- According to Forbes, six Americans are worth more than $100 billion, making them centibillionaires.
- Their combined fortune of $815 billion is just over the collective GDP of the US' 13 poorest states.
- Amazon CEO Jeff Bezos is worth nearly $200 billion, beating the 2020 GDP of Utah.
- See more stories on Insider's business page.
America's richest keep getting richer.
The six richest Americans are worth more than the GDP of 13 states combined, including Delaware, Maine, and Vermont, according to data from Forbes and the US Department of Commerce.
The publication's rich list contains six "centibillionaires" – people worth at least $100 billion each.
In a new report, the Institute for Policy Studies (IPS) and Americans for Tax Fairness (ATF) said this meant that individually, each of the centibillionaires had a net worth bigger than the GDP of each of the 13 poorest US states.
But calculations by Insider show that, collectively, these six centibillionaires have a collective fortune bigger than that of the 13 states combined.
Amazon CEO Jeff Bezos, Tesla CEO Elon Musk, Microsoft co-founder Bill Gates, Facebook CEO Mark Zuckerberg, Berkshire Hathaway CEO Warren Buffet, and Oracle founder and chairman Larry Ellison have a combined fortune of around $815 billion, per Forbes data from April 12.
This is just over the combined GDP of the 13 poorest US states, according to 2020 data from the US Department of Commerce: Hawaii, New Hampshire, Idaho, Delaware, West Virginia, Maine, Rhode Island, North and South Dakota, Montana, Alaska, Wyoming, and Vermont.
Bezos is worth nearly $200 billion - just over the 2020 GDP of Utah.
Vermont has the lowest GDP of all the US states, at $32.8 billion in 2020, followed by Wyoming and Alaska, though this is largely due to their small populations.
Mississippi has the lowest GDP per capita, at $38.5 billion. It has high levels of poverty and a low median income, in part caused by its historic reliance on cotton agriculture.
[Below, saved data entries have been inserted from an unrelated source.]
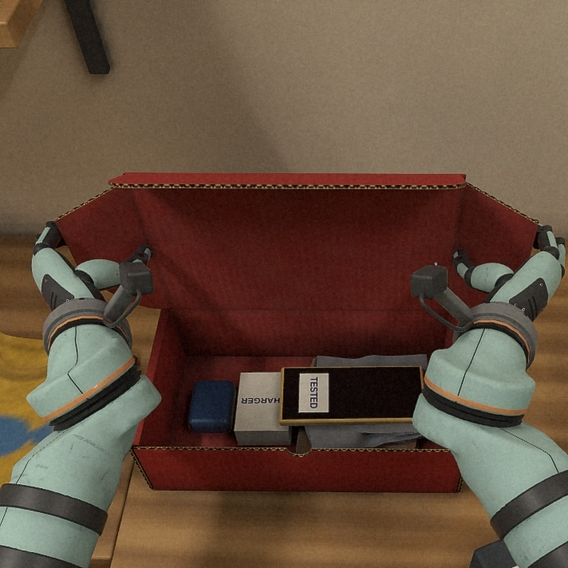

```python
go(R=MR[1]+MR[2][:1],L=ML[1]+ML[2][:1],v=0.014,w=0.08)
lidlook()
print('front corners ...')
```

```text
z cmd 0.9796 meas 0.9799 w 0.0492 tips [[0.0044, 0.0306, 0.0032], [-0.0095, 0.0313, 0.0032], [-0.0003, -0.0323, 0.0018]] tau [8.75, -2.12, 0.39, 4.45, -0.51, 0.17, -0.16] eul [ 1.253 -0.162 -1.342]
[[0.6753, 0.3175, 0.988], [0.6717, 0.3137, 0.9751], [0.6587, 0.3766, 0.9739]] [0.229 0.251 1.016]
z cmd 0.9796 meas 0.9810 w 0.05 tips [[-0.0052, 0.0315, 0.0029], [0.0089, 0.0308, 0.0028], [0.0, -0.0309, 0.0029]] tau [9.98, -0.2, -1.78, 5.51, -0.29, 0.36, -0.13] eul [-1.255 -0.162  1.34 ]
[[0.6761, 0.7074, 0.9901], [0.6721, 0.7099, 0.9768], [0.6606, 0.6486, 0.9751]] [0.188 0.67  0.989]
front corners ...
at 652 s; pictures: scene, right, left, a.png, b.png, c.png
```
The ATF and IPS also found that over the last 13 months, American billionaires increased their wealth by 55%, Insider's Juliana Kaplan reported. In the second half of 2020, meanwhile, 8 million Americans fell into poverty, according to a study by the University of Notre Dame and the University of Chicago.
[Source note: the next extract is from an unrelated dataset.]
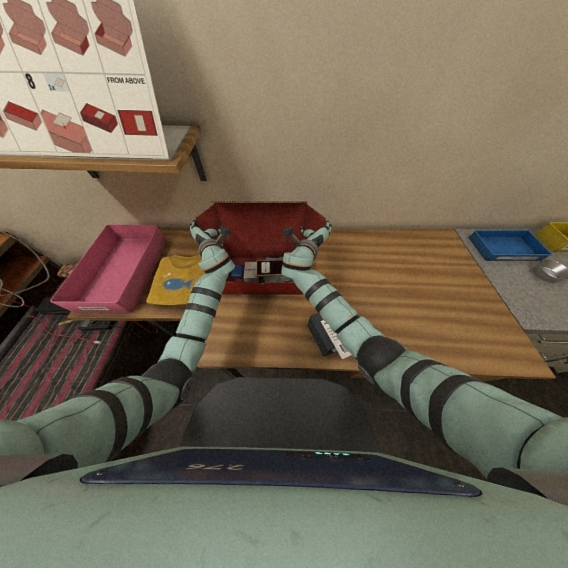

"We're going to come out of the pandemic another degree of more unequal," Chuck Collins, director of the Program on Inequality at IPS, told Kaplan.
Oxfam suggested wealth taxes could be a good option to reverse this. In December, academics published a study of 50 years of tax cuts for the wealthy that suggested "trickle-down" economics made inequality worse and didn't lead to economic growth and employment.
Argentina became the first country to respond to the pandemic with a one-off "millionaire tax" approved by its Congress in December, which the government hopes will raise $3.78 billion to help pay for its pandemic response.
The US has also ramped up efforts to tax its highest earners.
Massachusetts Sen. Elizabeth Warren has proposed an "ultra-millionaire" tax on individual net worth above $50 million, while New York Gov. Andrew Cuomo included tax hikes for the state's richest in his 2022 budget proposal.
President Joe Biden, meanwhile, has proposed raising the corporate tax to 28% as a way to fund his $2 trillion infrastructure plan. The package, which Biden hopes will overhaul the US economy, includes investments in transportation, water, broadband, power, housing, and education.